Dong Lina, Qu Xiaoyang, Zhao Yuan, Wang Binju
State Key Laboratory of Physical Chemistry of Solid Surfaces and Fujian Provincial Key Laboratory of Theoretical and Computational Chemistry, iChEM, College of Chemistry and Chemical Engineering, Xiamen University, Xiamen 360015, P. R. China.
State Key Laboratory of Physical Chemistry of Solid Surfaces and Fujian Provincial Key Laboratory of Theoretical and Computational Chemistry, College of Chemistry and Chemical Engineering, Xiamen University, Xiamen 360015, P. R. China.
ACS Omega. 2021 Nov 21;6(48):32938-32947. doi: 10.1021/acsomega.1c04996. eCollection 2021 Dec 7.

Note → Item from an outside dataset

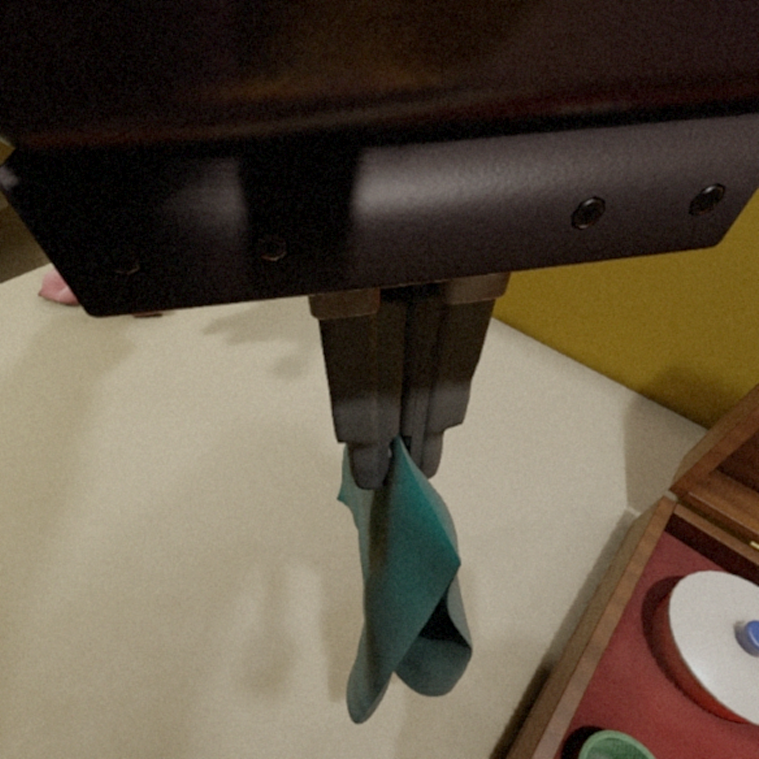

Accurate prediction of protein-ligand binding free energies is important in enzyme engineering and drug discovery. The molecular mechanics/generalized Born surface area (MM/GBSA) approach is widely used to estimate ligand-binding affinities, but its performance heavily relies on the accuracy of its energy components. A hybrid strategy combining MM/GBSA and machine learning (ML) has been developed to predict the binding free energies of protein-ligand systems. Based on the MM/GBSA energy terms and several features associated with protein-ligand interactions, our ML-based scoring function, GXLE, shows much better performance than MM/GBSA without entropy. In particular, the good transferability of the GXLE model is highlighted by its good performance in ranking power for prediction of the binding affinity of different ligands for either the docked structures or crystal structures. The GXLE scoring function and its code are freely available and can be used to correct the binding free energies computed by MM/GBSA.

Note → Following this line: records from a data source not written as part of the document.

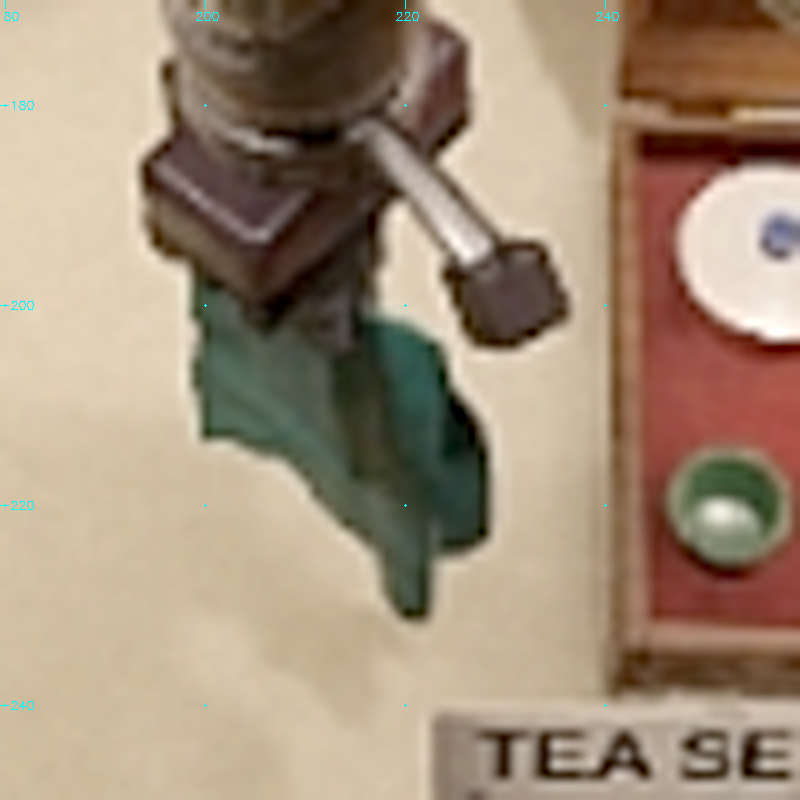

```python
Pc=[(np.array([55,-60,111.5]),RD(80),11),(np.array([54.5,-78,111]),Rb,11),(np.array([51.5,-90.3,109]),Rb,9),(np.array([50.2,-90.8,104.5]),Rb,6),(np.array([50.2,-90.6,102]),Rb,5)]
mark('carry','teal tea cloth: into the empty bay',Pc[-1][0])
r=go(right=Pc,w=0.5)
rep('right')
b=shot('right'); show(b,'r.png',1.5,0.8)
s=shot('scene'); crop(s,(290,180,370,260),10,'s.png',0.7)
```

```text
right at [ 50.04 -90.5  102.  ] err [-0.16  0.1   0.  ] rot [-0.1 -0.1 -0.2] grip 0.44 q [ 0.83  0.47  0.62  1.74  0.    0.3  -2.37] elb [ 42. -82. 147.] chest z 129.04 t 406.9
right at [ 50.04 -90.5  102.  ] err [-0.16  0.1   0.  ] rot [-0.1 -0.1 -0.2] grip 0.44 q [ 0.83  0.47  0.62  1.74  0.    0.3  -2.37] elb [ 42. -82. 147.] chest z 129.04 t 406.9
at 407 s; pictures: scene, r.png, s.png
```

准确预测蛋白质 - 配体结合自由能在酶工程和药物发现中至关重要。分子力学/广义玻恩表面积(MM/GBSA)方法被广泛用于估计配体结合亲和力,但其性能在很大程度上依赖于其能量成分的准确性。一种结合MM/GBSA和机器学习(ML)的混合策略已被开发出来用于预测蛋白质 - 配体系统的结合自由能。基于MM/GBSA能量项以及与蛋白质 - 配体相互作用相关的几个特征,我们基于机器学习的评分函数GXLE,在没有熵的情况下,表现比MM/GBSA好得多。特别是,GXLE模型的良好可转移性通过其在对对接结构或晶体结构的不同配体结合亲和力预测的排名能力方面的良好表现而得到突出体现。GXLE评分函数及其代码可免费获取,可用于校正由MM/GBSA计算的结合自由能。